Every language lies in a continuum, and no matter how small the language is, you will find variations, explained Anastasopoulos. If a system is built that has only seen data from one variety of a language, it will perform worse for variations that the model has never seen.  

“I just kept building on this concept, which is how I ended up developing this whole research program here at George Mason. The real motivation behind my work is that it's just something that simply needs to get done,” he said.  

Endangered languages are very common in places such as Latin America, explained Anastasopoulos, where the government and socially powerful class often speak Spanish or Portuguese, to the exclusion of hundreds of Indigenous language communities. These Indigenous peoples still have to participate in society, so their unique languages eventually become moribund.   

“For example, I had some folks from an Indigenous community in Chile contact me and inquire about my work. The Mapuche had, historically, resisted Spanish conquest, and they reached out asking for guidance in building AI tools to help with the instruction and preservation of their language, Mapuzugun,” said Anastasopoulos.  

Fahim Faisal, a PhD candidate in the Department of Computer Science who works with Anastasopoulos as part of George Mason’s Natural Language Processing (NLP) group, has experienced the limitations modern technology can have on cultural dialects.  

Fahim Faisal. Photo provided.

“I'm from Bangladesh and my primary language is Bengali, so when I try to interact with everyday technology, for example, [Amazon’s] Alexa, it can't always understand what I’m saying because of my dialectal variety and my accent differences,” said Faisal.  

“There are lots of variations when people speak in terms of accent and dialect, so we’re trying to implement that cultural variety into language modeling, so it’s still accessible when you go from one part of the world to another,” he said.   

Earlier in 2024, Faisal’s paper “DialectBench: An NLP Benchmark for Dialects, Varieties, and Closely-Related Languages” received one of the Best Social Impact Paper Awards at the Association for Computational Linguistics, the premier NLP conference, for showing that LLMs cannot handle dialects as well as standard language varieties.  

Computer science PhD candidate Milind Agarwal applied to George Mason specifically to work alongside Anastasopoulos.  

Agarwal works on documented digitization of archival data, as well as large- scale data extraction and language identification.  
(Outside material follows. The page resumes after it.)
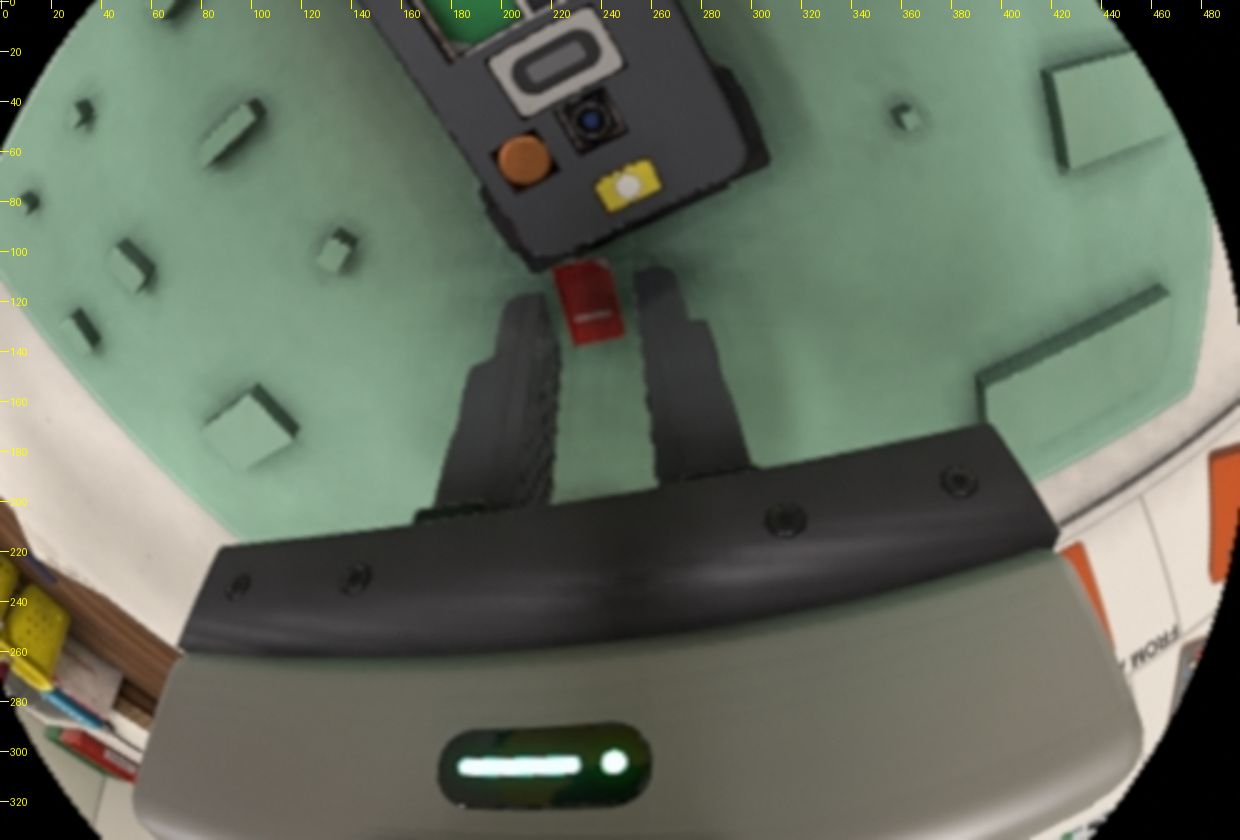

“I’m trying to assist new artificial intelligence technologies to learn better so that it’s accessible to the smaller language communities and to ensure that there aren't huge swaths of people who are completely left out of this this tech revolution essentially,” said Agarwal, who has published six papers on the topic.  

One of Agarwal’s papers, “Script-Agnostic Language Identification” won the 2024 Best Student Impact Paper Award at a regional conference.  
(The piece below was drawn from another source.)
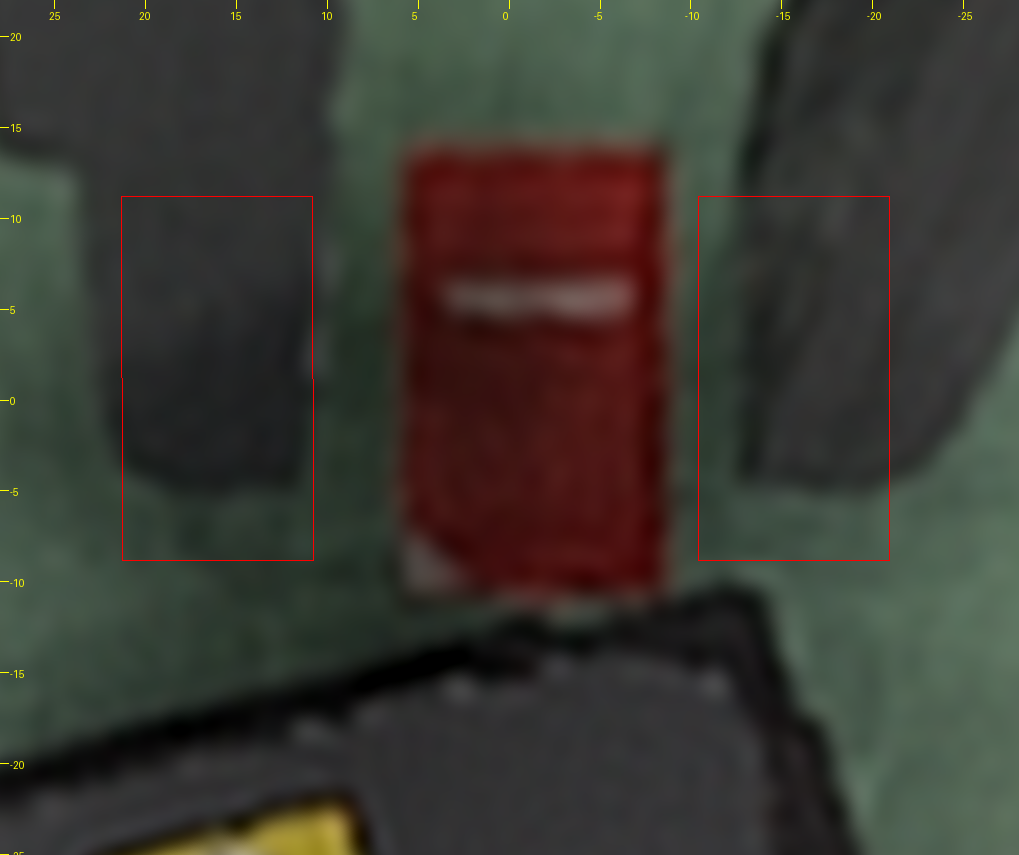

“We're working with language community members directly, because they have a stake in revitalization and keeping their languages alive,” Agarwal said. “We continuously share our results with the community members to get feedback and make sure that the work we're doing is in line with the people who will use it rather than being research that's disconnected from the ground. That has been invaluable because it has grounded our work and made sure that it actually has an impact.”